16. Этот почтенный гражданин находился уже на Исакиевском мосту. Он прежде всего осмотрелся; потом нагнулся на перила, будто бы посмотреть под мост: много ли рыбы бегает, и швырнул потихоньку тряпку с носом. Он почувствовал, как будто бы с него разом свалилось десять пуд; Иван Яковлевич даже усмехнулся. Вместо того чтобы идти брить чиновничьи подбородки, он отправился в заведение с надписью «Кушанье и чай» спросить стакан пуншу, как вдруг заметил в конце моста квартального надзирателя благородной наружности, с широкими бакенбардами, в треугольной шляпе, со шпагою. Он обмер; а между тем квартальный кивал ему пальцем и говорил:
17. – А подойди сюда, любезный!
18. Иван Яковлевич, зная форму, снял издали еще картуз и, подошедши проворно, сказал:
19. – Желаю здравия вашему благородию!
20. – Нет, нет, братец, не благородию; скажи-ка, что ты там делал, стоя на мосту?
21. – Ей-Богу, сударь, ходил брить, да посмотрел только, шибко ли река идет.
22. – Врешь, врешь! Этим не отделаешься. Изволь-ка отвечать!
23. – Я вашу милость два раза в неделю, или даже три, готов брить без всякого прекословия, – отвечал Иван Яковлевич.
24. – Нет, приятель, это пустяки! Меня три цирюльника бреют, да еще и за большую честь почитают. А вот изволь-ка рассказать, что ты там делал?

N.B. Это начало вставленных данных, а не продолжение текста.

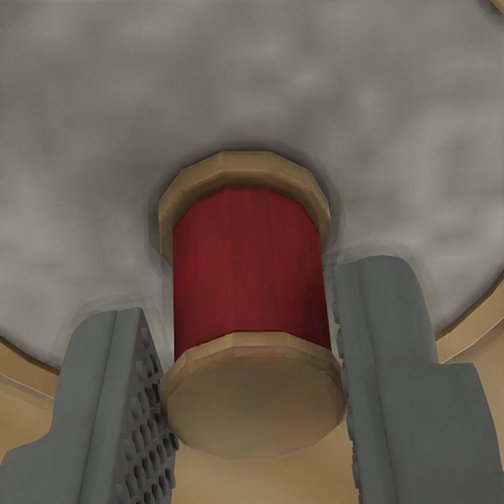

25. Иван Яковлевич побледнел… Но здесь происшествие совершенно закрывается туманом, и что далее произошло, решительно ничего не известно.
II
26. Коллежский асессор Ковалев проснулся довольно рано и сделал губами: «брр…» – что всегда он делал, когда просыпался, хотя сам не мог растолковать, по какой причине. Ковалев потянулся, приказал себе подать небольшое стоявшее на столе зеркало. Он хотел взглянуть на прыщик, который вчерашнего вечера вскочил у него на носу; но, к величайшему изумлению, увидел, что у него вместо носа совершенно гладкое место! Испугавшись, Ковалев велел подать воды и протер полотенцем глаза: точно, нет носа! Он начал щупать рукою, чтобы узнать: не спит ли он? кажется, не спит. Коллежский асессор Ковалев вскочил с кровати, встряхнулся: нет носа!.. Он велел тотчас подать себе одеться и полетел прямо к обер-полицмейстеру.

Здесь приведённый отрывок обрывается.